The fossil deposit is included in the “Burgess Shale-type faunas”, a celebrated type of fossil preservation where soft tissues are fossilized as films of carbon in mudstone. Almost all the previous examples are from the Cambrian Period (when animals with skeletons appeared in the fossil record), but Castle Bank dates from the Middle Ordovician, some 50 million years later. This is important, because it gives us a new window into how life was evolving at this time.
As Dr Muir explains: “It coincides with the 'Great Ordovician Biodiversification Event', when animals with hard skeletons were evolving rapidly. For the first time, we will be able to see what the rest of the ecosystem was doing as well.”
Fossils of many different kinds of animals were found at Castle Bank. Most of the animals were small (1-5 mm) and many were either completely soft-bodied when alive or had a tough skin or exoskeleton.
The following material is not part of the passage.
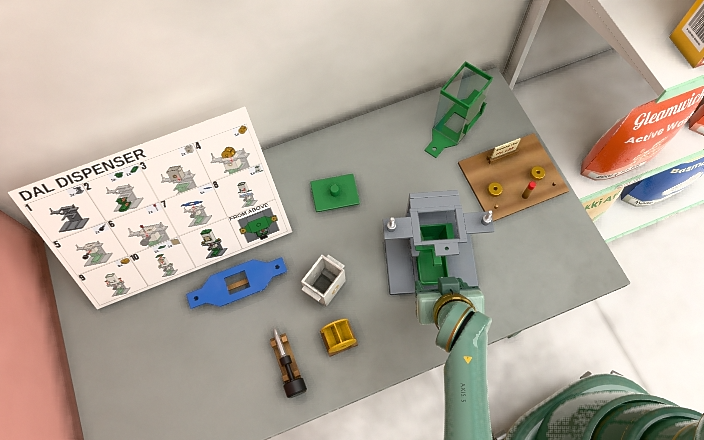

Places where such soft-bodied fossils are found are extremely rare, and only one other Ordovician site in the World (the Fezouata Biota of Morocco) preserves close to this level of detail. Such sites give us an important glimpse of the full variety of life in the past, not just the animals with hard shells and bones that are usually found as fossils.
The Castle Bank fossils include the youngest known examples of some unusual groups of animals, including ‘opabiniids’ with their vacuum cleaner-like proboscis, and ‘wiwaxiids’, strange oval-shaped molluscs with a soft underbelly and a back covered with rows of leaf-shaped scales and long spines [Unusual new fossils from ancient rocks in Wales | Museum Wales].
At the same time, the site also includes the oldest examples of more modern-looking animals, including an animal that looks almost like an insect and may be distantly related to them. The new fossils also include many different types of worms, sponges, barnacles, starfish and a primitive ‘horseshoe crab’.
Very fine details can be seen on many of the fossils under the microscope, including eyes and possible primitive brain in the head of an unknown arthropod, gut traces in trilobites and other animals, and worm tentacles and jaws. Researchers in Sweden also dissolved some of the rock in hydrofluoric acid, and extracted minute fragments of organic remains that show cellular-level detail.
Despite the extraordinary range of fossils already discovered, work has barely begun, says Dr Botting. “Every time we go back, we find something new, and sometimes it's something truly extraordinary. There are a lot of unanswered questions, and this site is going to keep producing new discoveries for decades. This is just the beginning, and we're excited to see what comes next!”